The Federal Government has concluded plans to complete the sale of three electricity generation companies (Gencos) built by the Niger Delta Power Holding Company (NDPHC) under the National Integrated Power Projects (NIPPs) to help fund the projected deficit in the 2018 budget.
Speaking to BusinessDay in an exclusive interview, the Director-General of the Bureau of Public Enterprises (BPE), Alex Okoh, confirmed that the government has identified the core investors for the three NIPPs, and is in the process of signing the share sale agreement with the core investors after which they can then call for the for the payment of those assets that have been identified.
According to him, the share sale agreement will be signed before the end of the year.

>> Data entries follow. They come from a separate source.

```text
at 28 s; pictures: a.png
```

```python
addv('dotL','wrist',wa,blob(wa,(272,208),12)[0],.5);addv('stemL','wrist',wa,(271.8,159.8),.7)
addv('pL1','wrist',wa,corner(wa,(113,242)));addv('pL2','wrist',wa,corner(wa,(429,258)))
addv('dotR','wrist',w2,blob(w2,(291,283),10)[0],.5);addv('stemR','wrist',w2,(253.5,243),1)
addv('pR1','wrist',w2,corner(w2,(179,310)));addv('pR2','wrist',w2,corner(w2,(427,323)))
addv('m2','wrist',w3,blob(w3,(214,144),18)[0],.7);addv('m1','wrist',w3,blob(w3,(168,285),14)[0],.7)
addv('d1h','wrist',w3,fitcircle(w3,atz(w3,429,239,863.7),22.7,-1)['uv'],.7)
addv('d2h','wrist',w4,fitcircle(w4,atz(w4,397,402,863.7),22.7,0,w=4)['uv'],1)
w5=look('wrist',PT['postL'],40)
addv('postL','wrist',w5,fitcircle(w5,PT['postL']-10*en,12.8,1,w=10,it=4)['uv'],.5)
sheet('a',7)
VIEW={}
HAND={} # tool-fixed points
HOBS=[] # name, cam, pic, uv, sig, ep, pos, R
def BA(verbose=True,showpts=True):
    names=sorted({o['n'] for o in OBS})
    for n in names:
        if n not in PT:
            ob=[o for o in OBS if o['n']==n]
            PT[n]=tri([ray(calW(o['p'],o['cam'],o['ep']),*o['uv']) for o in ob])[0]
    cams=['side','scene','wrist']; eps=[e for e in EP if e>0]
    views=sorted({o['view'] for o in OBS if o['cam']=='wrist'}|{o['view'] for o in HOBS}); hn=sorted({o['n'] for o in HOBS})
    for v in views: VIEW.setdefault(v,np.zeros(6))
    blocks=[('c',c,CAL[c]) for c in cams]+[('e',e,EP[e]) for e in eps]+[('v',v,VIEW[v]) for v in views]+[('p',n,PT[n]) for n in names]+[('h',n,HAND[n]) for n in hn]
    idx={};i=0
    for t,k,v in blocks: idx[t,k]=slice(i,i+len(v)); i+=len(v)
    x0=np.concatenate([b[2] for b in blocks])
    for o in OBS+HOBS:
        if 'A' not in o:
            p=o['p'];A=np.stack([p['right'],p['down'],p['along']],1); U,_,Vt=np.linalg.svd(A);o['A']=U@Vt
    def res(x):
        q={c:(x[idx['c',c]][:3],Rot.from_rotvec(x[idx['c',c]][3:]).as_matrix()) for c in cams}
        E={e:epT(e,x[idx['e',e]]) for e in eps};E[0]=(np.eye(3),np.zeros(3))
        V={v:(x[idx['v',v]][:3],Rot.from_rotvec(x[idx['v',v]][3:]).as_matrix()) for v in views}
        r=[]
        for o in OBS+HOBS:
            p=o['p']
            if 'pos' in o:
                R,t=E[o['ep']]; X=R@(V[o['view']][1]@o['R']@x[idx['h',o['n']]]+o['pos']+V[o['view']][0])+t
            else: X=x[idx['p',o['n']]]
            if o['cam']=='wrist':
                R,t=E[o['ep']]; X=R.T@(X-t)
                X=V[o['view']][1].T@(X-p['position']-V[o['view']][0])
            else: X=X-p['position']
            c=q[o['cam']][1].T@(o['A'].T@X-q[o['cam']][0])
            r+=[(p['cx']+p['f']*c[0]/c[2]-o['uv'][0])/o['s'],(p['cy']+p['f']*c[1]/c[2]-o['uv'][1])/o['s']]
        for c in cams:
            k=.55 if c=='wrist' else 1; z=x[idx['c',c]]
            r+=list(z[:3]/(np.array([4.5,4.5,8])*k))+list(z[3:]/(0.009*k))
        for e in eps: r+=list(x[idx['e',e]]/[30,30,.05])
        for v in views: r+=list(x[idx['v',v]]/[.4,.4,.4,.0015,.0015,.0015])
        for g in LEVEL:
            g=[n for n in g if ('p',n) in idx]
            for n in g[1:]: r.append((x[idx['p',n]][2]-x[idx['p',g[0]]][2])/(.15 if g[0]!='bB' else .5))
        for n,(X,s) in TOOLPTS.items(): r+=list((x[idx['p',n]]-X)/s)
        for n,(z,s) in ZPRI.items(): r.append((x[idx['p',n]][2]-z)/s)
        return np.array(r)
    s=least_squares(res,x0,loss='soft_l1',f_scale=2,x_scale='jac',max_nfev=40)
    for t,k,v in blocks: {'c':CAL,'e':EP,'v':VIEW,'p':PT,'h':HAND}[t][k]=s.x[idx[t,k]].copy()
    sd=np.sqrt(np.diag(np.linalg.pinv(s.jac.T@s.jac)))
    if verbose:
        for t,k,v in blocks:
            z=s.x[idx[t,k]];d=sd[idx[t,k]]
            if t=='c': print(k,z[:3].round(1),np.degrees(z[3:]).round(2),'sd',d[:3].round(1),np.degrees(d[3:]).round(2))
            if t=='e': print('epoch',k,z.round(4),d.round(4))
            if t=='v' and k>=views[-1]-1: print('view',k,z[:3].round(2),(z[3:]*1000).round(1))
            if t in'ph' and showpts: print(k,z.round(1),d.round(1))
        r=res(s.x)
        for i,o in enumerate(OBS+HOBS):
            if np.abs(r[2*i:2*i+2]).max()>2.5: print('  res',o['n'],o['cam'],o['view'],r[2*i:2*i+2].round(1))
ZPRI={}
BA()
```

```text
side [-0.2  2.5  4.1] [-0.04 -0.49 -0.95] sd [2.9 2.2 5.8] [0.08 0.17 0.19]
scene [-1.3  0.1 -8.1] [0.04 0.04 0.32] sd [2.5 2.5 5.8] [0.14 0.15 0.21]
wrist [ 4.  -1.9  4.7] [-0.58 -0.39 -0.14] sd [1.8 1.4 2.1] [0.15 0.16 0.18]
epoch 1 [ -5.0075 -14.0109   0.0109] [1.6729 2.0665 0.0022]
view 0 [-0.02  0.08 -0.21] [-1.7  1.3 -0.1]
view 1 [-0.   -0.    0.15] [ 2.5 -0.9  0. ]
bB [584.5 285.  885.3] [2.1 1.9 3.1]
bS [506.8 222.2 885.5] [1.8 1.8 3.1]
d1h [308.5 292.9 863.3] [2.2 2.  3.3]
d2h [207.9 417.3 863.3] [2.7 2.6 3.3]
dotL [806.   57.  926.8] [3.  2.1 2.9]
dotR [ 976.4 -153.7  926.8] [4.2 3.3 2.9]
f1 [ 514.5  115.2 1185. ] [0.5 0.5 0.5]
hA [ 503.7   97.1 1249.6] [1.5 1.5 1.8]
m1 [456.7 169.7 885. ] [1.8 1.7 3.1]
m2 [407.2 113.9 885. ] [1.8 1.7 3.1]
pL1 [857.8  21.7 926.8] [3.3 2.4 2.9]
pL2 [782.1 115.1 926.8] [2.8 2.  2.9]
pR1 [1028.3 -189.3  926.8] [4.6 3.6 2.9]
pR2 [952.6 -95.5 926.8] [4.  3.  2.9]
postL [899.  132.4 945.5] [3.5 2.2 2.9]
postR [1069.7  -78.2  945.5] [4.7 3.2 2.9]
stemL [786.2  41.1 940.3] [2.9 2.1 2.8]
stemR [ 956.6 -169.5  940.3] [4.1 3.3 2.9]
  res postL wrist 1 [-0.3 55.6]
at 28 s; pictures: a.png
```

He also said the government intends to finally sell all the ten National Integrated Power plants (NIPPs) but is beginning with these three to enable it fund the estimated over N2 trillion budget deficit in 2018.
BusinessDay was told that three of those power plants would be sold between March and April 2018 while the remaining seven would be privatized at a later date.
President Buhari last week sent an N8.61 trillion 2018 proposed spending plan to the National Assembly for approval. The budget estimated an overall deficit of N2.005 trillion, representing 1.77 percent of the nation’s GDP, which is still within the threshold stipulated in the Fiscal Responsibility Act (FRA) 2007.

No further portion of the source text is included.